La prisonnière du Kremlin, Spiridons T2

Un roman de Camille von Rosenschild publié aux éditions Don Quichotte.
Les tomes 1 et 2 forment un ensemble qui, s'il reste ouvert à une suite potentielle, peut être lu indépendamment.


Vous pouvez également consulter mon avis sur le premier tome.


*


Spiridons 2




Résumé de l'éditeur (spoilers sur le premier tome) :
A-t-on seulement peur de mourir quand on est déjà mort ? À travers la Russie, l’Ukraine et les Carpates, le voyage fantastique d’un jeune aventurier escorté par une troupe de Spiridons, ces âmes défuntes aux allures de vivants.
Victor est un garçon pas comme les autres : à dix-huit ans, il se découvre le Don de réveiller les morts.
Cet étrange secret, conservé depuis des siècles par une communauté tzigane des Carpates, lui vaut bien des convoitises.
Accompagné de cinq spiridons, ces âmes errantes revenues du royaume des défunts, et poursuivi par une caste de moines borgnes aux desseins effrayants, notre héros est pris dans une incroyable odyssée aux confins de la Russie.



Vous pouvez lire cet avis sans risque de spoilers.


Le premier tome se terminant dans un suspense insoutenable, il m’avait été presque douloureux de quitter les personnages à ce point de ma lecture.

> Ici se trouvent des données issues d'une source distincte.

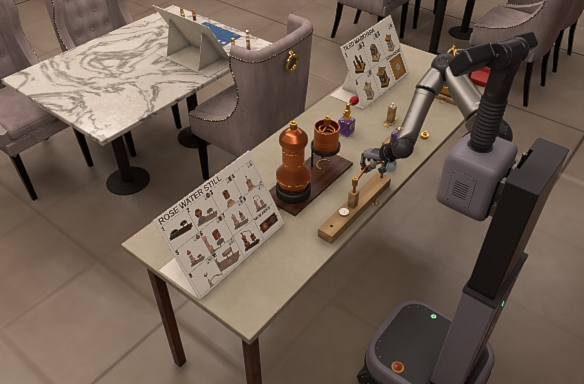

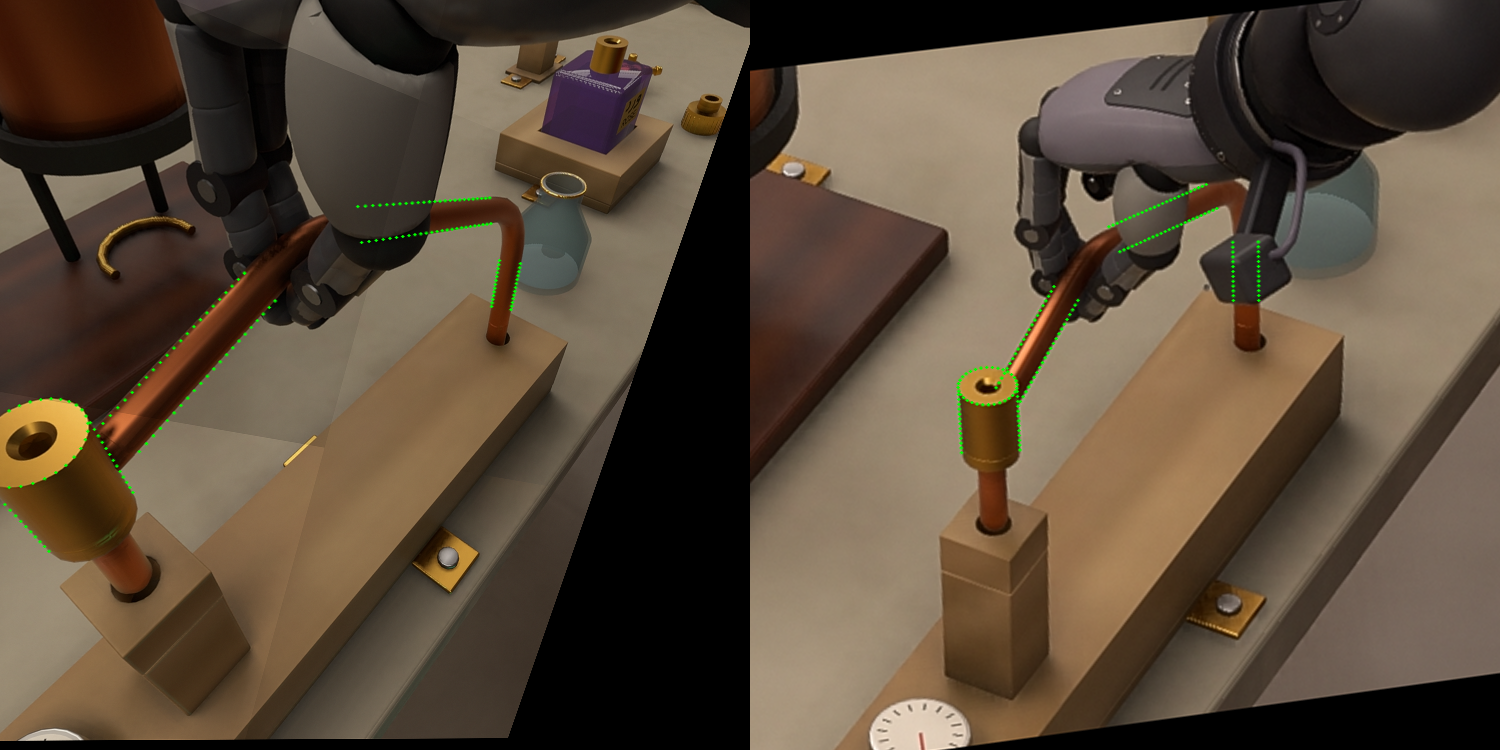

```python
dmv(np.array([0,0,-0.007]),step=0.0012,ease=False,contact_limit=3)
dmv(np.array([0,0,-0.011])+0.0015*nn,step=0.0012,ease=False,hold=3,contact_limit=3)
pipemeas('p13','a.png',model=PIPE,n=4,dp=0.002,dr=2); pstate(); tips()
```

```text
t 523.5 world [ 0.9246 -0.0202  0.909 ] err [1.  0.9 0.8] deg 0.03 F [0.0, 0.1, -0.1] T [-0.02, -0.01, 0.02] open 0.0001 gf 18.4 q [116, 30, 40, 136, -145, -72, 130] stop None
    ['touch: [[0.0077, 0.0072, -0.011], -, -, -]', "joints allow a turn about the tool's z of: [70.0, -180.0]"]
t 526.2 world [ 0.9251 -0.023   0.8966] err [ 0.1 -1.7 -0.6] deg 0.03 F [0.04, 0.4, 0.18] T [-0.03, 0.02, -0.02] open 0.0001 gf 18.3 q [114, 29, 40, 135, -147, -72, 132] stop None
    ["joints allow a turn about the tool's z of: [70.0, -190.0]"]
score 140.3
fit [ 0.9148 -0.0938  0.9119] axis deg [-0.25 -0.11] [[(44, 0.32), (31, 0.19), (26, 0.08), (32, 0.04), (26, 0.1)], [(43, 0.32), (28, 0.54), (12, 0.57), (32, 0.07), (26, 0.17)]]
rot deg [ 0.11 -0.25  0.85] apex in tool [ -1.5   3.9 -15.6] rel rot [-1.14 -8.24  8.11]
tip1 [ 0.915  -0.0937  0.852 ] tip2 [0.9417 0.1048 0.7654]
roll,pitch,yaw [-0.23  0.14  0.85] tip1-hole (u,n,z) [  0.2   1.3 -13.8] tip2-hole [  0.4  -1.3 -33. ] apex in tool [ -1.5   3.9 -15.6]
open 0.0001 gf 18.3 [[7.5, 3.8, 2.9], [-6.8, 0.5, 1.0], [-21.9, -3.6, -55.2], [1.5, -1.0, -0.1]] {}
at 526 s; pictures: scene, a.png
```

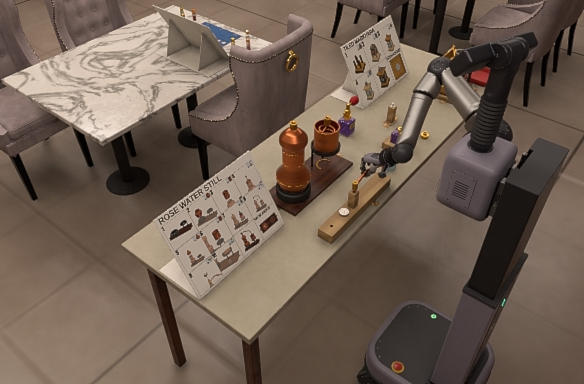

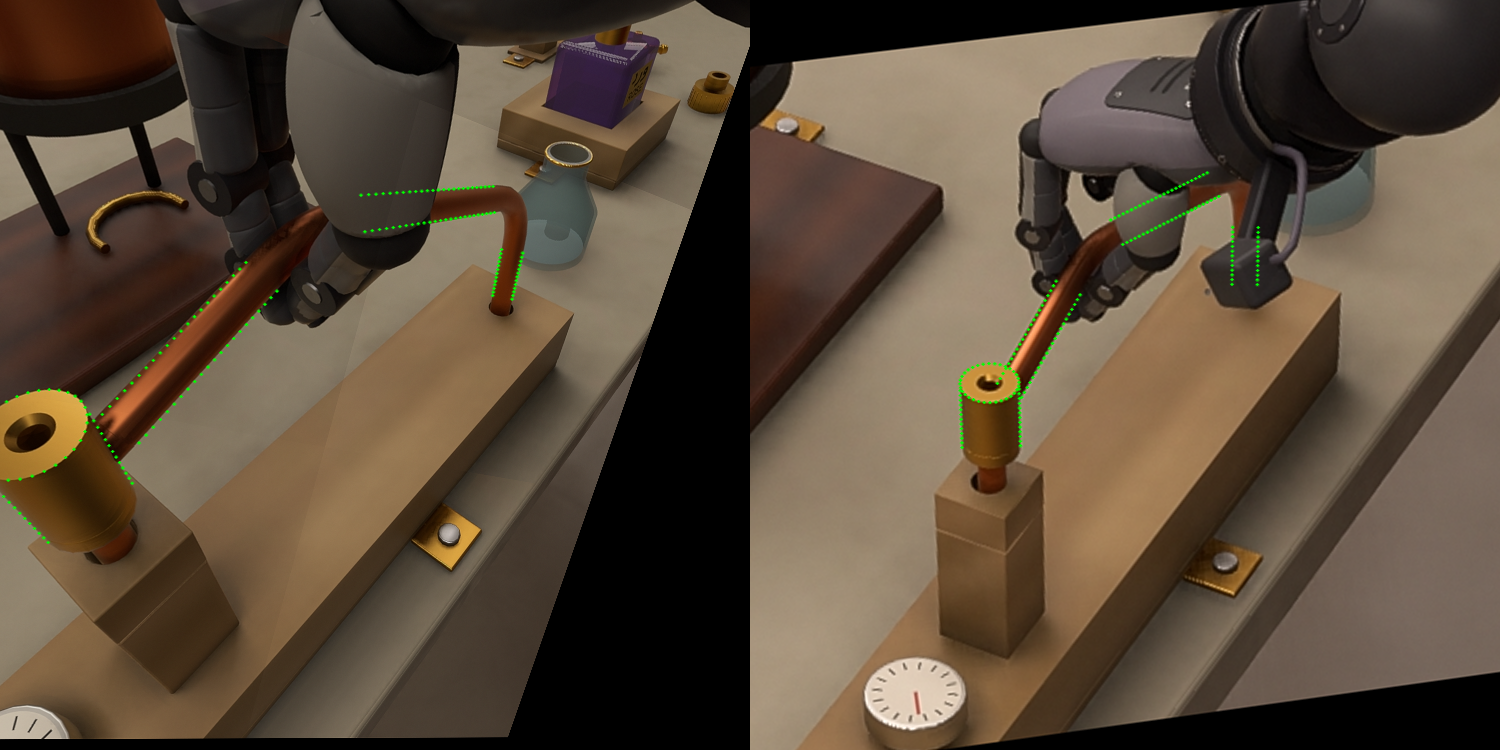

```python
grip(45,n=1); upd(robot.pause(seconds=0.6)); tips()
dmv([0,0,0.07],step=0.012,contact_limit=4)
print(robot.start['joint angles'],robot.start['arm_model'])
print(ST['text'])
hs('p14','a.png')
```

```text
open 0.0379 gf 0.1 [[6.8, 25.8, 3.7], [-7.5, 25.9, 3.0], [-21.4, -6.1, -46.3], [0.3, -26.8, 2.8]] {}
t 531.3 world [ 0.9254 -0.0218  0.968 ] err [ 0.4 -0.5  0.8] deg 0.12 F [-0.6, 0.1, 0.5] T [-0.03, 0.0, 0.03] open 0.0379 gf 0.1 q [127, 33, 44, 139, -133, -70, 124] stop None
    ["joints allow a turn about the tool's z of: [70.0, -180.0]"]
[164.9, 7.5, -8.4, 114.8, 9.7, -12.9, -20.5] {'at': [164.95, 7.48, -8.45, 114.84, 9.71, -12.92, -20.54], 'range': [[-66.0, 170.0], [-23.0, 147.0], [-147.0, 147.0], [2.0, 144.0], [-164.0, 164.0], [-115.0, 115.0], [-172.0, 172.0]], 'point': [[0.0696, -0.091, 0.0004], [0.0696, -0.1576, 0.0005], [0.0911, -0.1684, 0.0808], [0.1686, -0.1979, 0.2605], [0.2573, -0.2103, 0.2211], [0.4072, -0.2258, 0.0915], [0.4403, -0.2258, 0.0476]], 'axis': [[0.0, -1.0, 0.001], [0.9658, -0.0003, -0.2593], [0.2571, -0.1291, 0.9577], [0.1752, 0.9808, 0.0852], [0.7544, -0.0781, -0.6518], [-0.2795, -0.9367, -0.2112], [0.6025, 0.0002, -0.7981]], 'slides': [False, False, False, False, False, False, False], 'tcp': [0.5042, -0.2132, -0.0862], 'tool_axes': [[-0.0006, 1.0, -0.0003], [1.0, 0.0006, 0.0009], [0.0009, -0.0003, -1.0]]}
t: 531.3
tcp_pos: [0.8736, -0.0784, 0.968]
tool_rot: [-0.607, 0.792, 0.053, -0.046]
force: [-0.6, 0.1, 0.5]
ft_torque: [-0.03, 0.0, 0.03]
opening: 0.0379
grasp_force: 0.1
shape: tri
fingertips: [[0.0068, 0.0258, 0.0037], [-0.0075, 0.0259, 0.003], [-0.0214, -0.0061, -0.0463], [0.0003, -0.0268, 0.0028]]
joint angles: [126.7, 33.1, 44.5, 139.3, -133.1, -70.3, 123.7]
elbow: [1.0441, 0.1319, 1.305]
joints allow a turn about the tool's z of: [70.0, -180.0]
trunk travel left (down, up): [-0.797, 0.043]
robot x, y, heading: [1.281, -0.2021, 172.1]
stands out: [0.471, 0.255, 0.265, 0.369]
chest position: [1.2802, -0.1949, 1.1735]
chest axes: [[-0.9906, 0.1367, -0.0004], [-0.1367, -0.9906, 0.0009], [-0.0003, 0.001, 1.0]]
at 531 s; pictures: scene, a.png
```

J’attendais cette suite, je l’appelais de mes vœux, je la rêvais… Et je l’ai savourée à sa juste valeur, en tremblant, mains crispées sur mon livre, forcée de m’interrompre parfois quelques minutes tant le récit me troublait.
Rien qu’en repensant à cette lecture, les émotions qui y sont liées remontent, s’enroulent et se nouent en figures aussi complexes qu’improbables, j’en ai des frissons et une boule dans la gorge. Alors comment trouver les mots pour exprimer dans ce billet tout ce que ce fabuleux roman m’a inspiré ?
La prisonnière du Kremlin est une toile d’araignée tissée de nombreux récits épars, mais qu’on sait liés, comme dans le premier tome, bien que de façon plus insidieuse encore. Après tout, une toile reste un piège… Cette histoire est diaboliquement ficelée. Il faut se retenir de tourner frénétiquement les pages pour pouvoir en profiter pleinement et s’accorder le temps de formuler des hypothèses, cela fait partie, selon moi, du grand plaisir de lecture que les deux volumes peuvent offrir. L’auteur se joue quelquefois de son lecteur, mais il est indéniable qu’elle a confiance en l’intelligence de celui-ci.
Comme dans le premier volume, le rythme de l’histoire est particulièrement bien géré. Pas de temps mort, pas de repos pour le lecteur, mais un élan imparable. On voit que cette histoire a été polie avec finesse et patience. Camille von Rosenschild distille petit à petit des informations concernant ses mystérieux personnages. Elle les a construits avec soin et c’est un plaisir de suivre leur évolution.
Elle nous donne également au fur et à mesure toutes ces réponses que l’on attend avec fébrilité depuis le premier tome. Je les regardais avec angoisse s’épanouir lentement ou surgir incidemment, en prédisant certaines, tombant des nues souvent. C’est ce qu’il y a de très déroutant avec cette histoire : elle est terriblement singulière et possède pourtant ce petit quelque chose de familier qui fait qu’on a l’étrange impression qu’elle susurre ses plus sombres secrets à quelque chose de lointain, ancré dans la partie la plus inaccessible de notre imaginaire. C’est de l’ordre du ressenti, de l’instinctif. Ce récit est sombre et merveilleux à la fois. On ne peut s’empêcher de croire tout ce que l’auteur nous raconte, parce que cela sonne vrai et qu’une part de nous désire ardemment que ça le soit.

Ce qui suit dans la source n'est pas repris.